The residential rental property sector in the UK is experiencing years of significant crisis. The number of properties available to the public is well below demand with rents rising steadily. The government is in the process of developing a market resolution plan, but it has a long-term perspective. Some measures are designed to alleviate the situation, but it is impossible to do without them, as the problem is quite large. At the same time, the market for buying and selling real estate is growing, where it is possible to acquire interesting options for the subsequent organisation of one’s own rental business.
FAQs about UK lettings sector
Are residential property rentals in demand in the UK right now?
The residential rental property segment in the United Kingdom is in crisis: there are not enough properties on the market to satisfy all demands. The number of lots continues to decline, while rents are rising. Therefore, the residential property sector is experiencing a shortage of flats and houses as never before.
Should we expect rent levels to fall in the near future in the UK?
The crisis in the residential property sector entails only an increase in the size of rental payments.
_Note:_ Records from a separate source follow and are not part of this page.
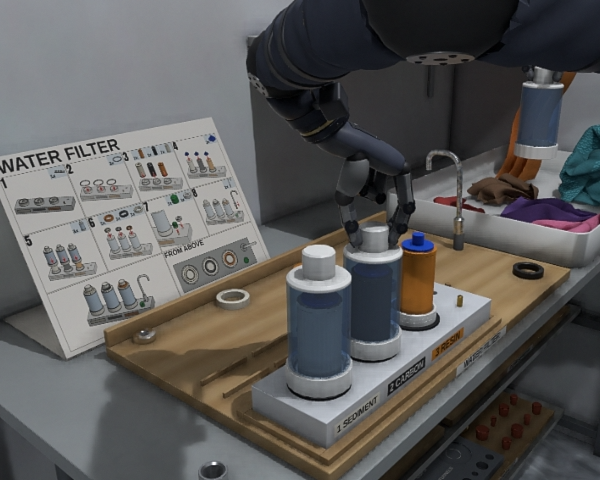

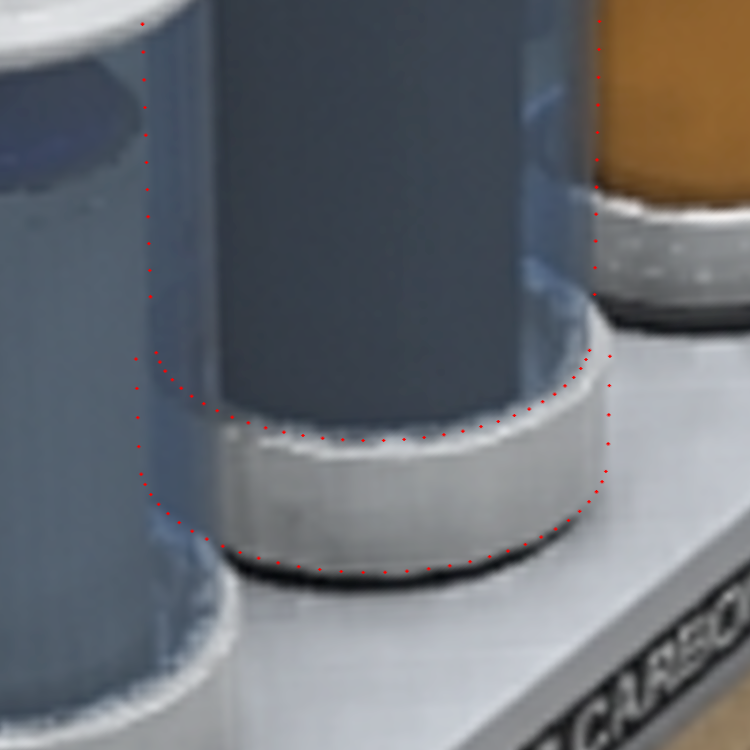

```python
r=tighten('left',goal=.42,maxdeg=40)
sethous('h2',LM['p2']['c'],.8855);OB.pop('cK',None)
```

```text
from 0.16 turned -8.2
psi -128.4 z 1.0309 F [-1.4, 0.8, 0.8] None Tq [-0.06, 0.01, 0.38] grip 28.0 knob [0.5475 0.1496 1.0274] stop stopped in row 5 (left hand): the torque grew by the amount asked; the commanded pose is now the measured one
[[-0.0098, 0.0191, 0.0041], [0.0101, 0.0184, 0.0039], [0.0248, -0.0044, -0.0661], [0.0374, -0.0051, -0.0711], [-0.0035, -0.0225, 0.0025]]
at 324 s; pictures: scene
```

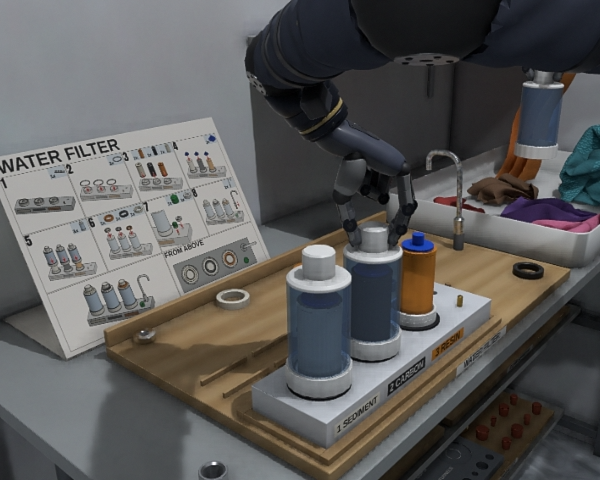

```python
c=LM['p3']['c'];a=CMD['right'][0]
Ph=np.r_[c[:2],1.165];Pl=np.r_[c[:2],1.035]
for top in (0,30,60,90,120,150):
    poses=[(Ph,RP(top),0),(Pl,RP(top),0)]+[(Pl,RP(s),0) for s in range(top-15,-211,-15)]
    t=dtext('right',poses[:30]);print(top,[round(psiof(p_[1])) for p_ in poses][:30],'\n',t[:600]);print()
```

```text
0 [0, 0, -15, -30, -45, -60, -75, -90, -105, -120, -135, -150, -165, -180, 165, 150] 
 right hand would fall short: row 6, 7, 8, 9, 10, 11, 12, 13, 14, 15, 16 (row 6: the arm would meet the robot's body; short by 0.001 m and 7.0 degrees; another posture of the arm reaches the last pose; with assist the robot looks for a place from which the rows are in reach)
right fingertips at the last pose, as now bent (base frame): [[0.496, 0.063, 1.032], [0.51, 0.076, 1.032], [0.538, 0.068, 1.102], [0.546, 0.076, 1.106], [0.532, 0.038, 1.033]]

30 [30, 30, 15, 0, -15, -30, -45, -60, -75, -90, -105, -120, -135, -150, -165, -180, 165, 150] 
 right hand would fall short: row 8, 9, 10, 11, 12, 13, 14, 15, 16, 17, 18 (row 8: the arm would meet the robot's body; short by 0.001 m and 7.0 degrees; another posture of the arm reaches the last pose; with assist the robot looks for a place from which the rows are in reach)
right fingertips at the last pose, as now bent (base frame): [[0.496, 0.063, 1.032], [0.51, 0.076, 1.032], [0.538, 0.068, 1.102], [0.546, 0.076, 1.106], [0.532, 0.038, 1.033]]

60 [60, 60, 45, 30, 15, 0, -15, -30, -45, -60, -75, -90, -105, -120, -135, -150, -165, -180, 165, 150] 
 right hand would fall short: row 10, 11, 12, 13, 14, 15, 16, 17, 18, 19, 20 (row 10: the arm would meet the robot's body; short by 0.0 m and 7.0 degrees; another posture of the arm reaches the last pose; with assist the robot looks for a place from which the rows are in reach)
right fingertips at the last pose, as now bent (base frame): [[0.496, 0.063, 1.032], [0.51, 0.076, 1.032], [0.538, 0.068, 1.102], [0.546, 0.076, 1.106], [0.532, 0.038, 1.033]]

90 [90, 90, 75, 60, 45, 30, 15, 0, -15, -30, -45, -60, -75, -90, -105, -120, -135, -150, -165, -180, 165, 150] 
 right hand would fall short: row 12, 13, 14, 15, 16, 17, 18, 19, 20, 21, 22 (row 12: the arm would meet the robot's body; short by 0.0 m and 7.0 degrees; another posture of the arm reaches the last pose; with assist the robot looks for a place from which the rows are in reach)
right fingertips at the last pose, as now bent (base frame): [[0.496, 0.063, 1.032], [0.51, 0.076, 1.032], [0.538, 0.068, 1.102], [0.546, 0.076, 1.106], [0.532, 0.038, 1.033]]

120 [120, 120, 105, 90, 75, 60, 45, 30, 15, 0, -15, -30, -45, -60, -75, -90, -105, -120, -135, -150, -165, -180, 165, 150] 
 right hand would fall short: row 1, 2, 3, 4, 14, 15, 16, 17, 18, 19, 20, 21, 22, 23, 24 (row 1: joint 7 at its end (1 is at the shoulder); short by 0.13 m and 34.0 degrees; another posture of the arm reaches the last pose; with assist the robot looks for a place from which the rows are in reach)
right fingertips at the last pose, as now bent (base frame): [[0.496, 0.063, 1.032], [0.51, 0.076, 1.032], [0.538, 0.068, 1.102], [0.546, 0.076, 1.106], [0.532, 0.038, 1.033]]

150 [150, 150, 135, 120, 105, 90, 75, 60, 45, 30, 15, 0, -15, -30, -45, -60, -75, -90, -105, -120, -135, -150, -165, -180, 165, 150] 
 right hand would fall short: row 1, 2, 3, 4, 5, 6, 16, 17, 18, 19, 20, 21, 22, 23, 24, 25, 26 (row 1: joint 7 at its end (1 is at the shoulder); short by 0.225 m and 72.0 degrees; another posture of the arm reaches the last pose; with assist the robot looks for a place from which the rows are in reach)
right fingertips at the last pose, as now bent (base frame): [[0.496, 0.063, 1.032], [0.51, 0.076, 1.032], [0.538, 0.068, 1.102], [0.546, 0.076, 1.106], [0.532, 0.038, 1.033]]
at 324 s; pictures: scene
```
This is due to a decrease in the number of residential properties, the lack of indexation of housing allowances for low-income people, rising costs of maintenance of rented properties, and an increase in landlords’ own expenses. All these factors are causing landlords to increase the value of their properties. In the near future, the government is planning to introduce some bailout measures that should relieve the pressure on the affordable property market, without affecting landlords. On the contrary, tax incentives and offers with reduced mortgage rates to purchase additional properties are expected to be among other ways of regulation.
What measures is the state going to take to solve the problem of flat affordability?
The UK authorities are planning to reform the rental property market, which would give additional guarantees to landlords and at the same time improve the situation of tenants. It is also possible to revise the measures of social support for residents, providing incentive benefits to both tenants and landlords. In the long term, large-scale construction of new residential projects is expected to begin.